Question

The current I drawn from the 5 volt source will be:

• A. 0.17 A
• B. 0.38 A
• C. 0.5 A
• D. 0.67 A

Hint:

When analyzing circuits, always simplify resistances step by step, starting with series and parallel combinations before applying Ohm's law.

Answer 1

The Correct Option is B

In this circuit, we have a combination of resistors. First, we need to find the total resistance in the circuit.
The two resistors, \( 10 \, \Omega \) and \( 20 \, \Omega \), are in series, so the total resistance for this part of the circuit is: \[ R_{\text{series}} = 10 \, \Omega + 20 \, \Omega = 30 \, \Omega \] Now, this combined resistance is in parallel with the \( 10 \, \Omega \) resistor.
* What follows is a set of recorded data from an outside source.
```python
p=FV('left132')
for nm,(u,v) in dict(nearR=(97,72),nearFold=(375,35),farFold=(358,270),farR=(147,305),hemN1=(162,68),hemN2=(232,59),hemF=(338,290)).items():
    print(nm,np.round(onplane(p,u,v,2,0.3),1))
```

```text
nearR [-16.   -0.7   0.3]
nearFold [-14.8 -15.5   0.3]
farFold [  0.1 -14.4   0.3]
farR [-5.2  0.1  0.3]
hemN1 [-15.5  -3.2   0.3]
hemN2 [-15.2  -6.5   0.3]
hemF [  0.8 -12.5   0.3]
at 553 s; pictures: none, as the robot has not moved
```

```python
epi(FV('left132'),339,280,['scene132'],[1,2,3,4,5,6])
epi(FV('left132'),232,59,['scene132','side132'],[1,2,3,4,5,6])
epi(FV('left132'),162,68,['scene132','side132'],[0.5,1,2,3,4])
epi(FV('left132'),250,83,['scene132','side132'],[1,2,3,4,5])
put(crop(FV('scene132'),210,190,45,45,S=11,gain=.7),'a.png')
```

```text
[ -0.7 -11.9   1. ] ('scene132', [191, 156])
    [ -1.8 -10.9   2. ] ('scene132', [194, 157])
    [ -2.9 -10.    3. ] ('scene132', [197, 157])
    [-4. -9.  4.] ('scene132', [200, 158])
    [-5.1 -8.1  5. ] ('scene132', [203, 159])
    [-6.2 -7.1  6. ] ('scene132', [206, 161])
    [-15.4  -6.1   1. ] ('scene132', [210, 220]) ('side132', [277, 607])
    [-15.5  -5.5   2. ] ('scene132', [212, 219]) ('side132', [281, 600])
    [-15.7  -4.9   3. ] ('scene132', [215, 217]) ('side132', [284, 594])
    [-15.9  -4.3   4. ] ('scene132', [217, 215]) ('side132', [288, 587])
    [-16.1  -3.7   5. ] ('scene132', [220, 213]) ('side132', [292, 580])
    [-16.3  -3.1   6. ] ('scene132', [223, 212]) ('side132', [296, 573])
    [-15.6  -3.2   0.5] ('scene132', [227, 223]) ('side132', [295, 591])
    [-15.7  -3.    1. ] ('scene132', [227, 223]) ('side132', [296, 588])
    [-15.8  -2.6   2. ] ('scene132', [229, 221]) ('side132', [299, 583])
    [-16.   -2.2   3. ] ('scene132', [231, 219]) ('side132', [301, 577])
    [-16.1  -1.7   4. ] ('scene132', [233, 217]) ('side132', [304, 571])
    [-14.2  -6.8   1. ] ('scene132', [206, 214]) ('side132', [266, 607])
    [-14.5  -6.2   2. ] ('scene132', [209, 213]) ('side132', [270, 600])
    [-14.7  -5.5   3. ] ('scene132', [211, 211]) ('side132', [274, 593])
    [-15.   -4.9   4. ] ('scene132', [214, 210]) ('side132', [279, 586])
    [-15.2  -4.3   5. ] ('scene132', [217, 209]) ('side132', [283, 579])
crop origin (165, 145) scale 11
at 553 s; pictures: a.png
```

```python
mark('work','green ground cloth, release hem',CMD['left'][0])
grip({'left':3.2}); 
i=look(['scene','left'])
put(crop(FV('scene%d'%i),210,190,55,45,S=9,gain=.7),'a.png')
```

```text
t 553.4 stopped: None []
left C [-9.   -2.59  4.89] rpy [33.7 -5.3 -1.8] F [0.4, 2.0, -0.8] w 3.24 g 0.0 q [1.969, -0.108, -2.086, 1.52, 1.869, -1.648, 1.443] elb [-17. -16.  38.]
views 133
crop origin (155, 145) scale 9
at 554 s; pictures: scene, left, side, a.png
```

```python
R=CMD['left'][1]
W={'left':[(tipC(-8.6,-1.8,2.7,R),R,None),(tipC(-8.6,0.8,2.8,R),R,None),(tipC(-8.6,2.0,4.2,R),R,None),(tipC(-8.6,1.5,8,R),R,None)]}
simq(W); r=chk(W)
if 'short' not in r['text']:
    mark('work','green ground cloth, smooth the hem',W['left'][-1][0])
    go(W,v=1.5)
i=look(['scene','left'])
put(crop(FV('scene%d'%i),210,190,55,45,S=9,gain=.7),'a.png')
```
To find the total resistance of these parallel resistors, we use the formula for parallel resistance: \[ \frac{1}{R_{\text{parallel}}} = \frac{1}{R_{\text{series}}} + \frac{1}{R_{\text{10}}} \] \[ \frac{1}{R_{\text{parallel}}} = \frac{1}{30} + \frac{1}{10} \] \[ \frac{1}{R_{\text{parallel}}} = \frac{1 + 3}{30} = \frac{4}{30} \] \[ R_{\text{parallel}} = \frac{30}{4} = 7.5 \, \Omega \] Now, the total resistance in the circuit is \( R_{\text{parallel}} = 7.5 \, \Omega \). Using Ohm’s Law, the total current \( I \) drawn from the 5 volt source is given by: \[ I = \frac{V}{R} \] \[ I = \frac{5 \, \text{V}}{7.5 \, \Omega} = 0.67 \, \text{A} \] Thus, the current drawn from the source is 0.67 A.